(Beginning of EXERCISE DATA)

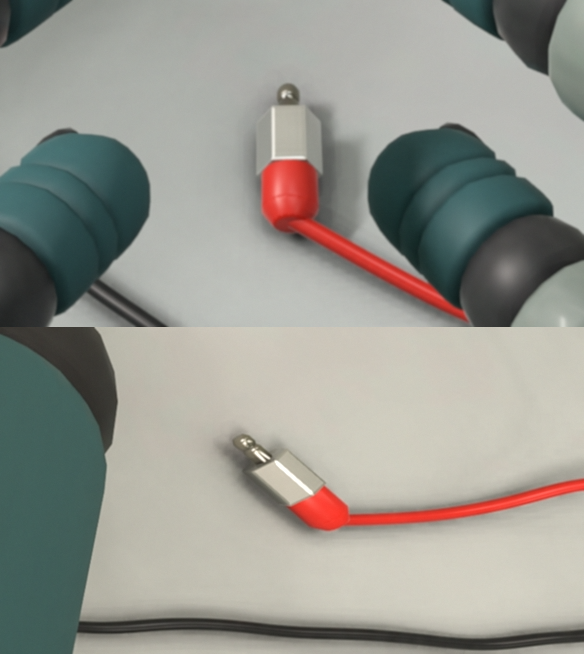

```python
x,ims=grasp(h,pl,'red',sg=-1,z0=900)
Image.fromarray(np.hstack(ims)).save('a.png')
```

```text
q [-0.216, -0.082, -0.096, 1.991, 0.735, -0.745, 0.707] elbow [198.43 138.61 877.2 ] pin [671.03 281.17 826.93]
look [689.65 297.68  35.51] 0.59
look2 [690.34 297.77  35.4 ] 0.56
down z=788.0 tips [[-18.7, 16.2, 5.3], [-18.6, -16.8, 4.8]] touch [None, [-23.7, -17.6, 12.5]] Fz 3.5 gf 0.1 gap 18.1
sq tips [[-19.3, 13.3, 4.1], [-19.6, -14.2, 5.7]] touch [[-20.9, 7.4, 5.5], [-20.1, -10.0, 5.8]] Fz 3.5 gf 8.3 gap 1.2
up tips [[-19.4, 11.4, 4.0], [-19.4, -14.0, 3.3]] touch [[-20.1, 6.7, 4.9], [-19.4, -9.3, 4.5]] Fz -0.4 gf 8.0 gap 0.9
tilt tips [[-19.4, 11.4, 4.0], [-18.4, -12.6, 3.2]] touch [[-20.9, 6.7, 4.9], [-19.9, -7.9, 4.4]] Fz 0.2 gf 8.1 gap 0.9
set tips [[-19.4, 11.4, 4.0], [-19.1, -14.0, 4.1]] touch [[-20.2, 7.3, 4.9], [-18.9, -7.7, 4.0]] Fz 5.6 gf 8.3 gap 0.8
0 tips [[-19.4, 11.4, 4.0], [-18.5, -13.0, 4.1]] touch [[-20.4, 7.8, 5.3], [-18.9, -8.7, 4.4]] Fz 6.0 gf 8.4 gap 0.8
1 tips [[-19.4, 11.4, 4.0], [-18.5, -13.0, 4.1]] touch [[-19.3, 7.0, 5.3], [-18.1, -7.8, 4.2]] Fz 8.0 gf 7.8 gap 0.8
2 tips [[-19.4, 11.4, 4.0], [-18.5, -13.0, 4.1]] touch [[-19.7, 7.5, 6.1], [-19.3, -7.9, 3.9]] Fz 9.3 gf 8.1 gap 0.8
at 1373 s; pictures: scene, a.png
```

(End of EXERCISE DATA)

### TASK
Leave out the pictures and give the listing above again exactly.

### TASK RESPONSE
```python
x,ims=grasp(h,pl,'red',sg=-1,z0=900)
Image.fromarray(np.hstack(ims)).save('a.png')
```

```text
q [-0.216, -0.082, -0.096, 1.991, 0.735, -0.745, 0.707] elbow [198.43 138.61 877.2 ] pin [671.03 281.17 826.93]
look [689.65 297.68  35.51] 0.59
look2 [690.34 297.77  35.4 ] 0.56
down z=788.0 tips [[-18.7, 16.2, 5.3], [-18.6, -16.8, 4.8]] touch [None, [-23.7, -17.6, 12.5]] Fz 3.5 gf 0.1 gap 18.1
sq tips [[-19.3, 13.3, 4.1], [-19.6, -14.2, 5.7]] touch [[-20.9, 7.4, 5.5], [-20.1, -10.0, 5.8]] Fz 3.5 gf 8.3 gap 1.2
up tips [[-19.4, 11.4, 4.0], [-19.4, -14.0, 3.3]] touch [[-20.1, 6.7, 4.9], [-19.4, -9.3, 4.5]] Fz -0.4 gf 8.0 gap 0.9
tilt tips [[-19.4, 11.4, 4.0], [-18.4, -12.6, 3.2]] touch [[-20.9, 6.7, 4.9], [-19.9, -7.9, 4.4]] Fz 0.2 gf 8.1 gap 0.9
set tips [[-19.4, 11.4, 4.0], [-19.1, -14.0, 4.1]] touch [[-20.2, 7.3, 4.9], [-18.9, -7.7, 4.0]] Fz 5.6 gf 8.3 gap 0.8
0 tips [[-19.4, 11.4, 4.0], [-18.5, -13.0, 4.1]] touch [[-20.4, 7.8, 5.3], [-18.9, -8.7, 4.4]] Fz 6.0 gf 8.4 gap 0.8
1 tips [[-19.4, 11.4, 4.0], [-18.5, -13.0, 4.1]] touch [[-19.3, 7.0, 5.3], [-18.1, -7.8, 4.2]] Fz 8.0 gf 7.8 gap 0.8
2 tips [[-19.4, 11.4, 4.0], [-18.5, -13.0, 4.1]] touch [[-19.7, 7.5, 6.1], [-19.3, -7.9, 3.9]] Fz 9.3 gf 8.1 gap 0.8
at 1373 s; pictures: scene, a.png
```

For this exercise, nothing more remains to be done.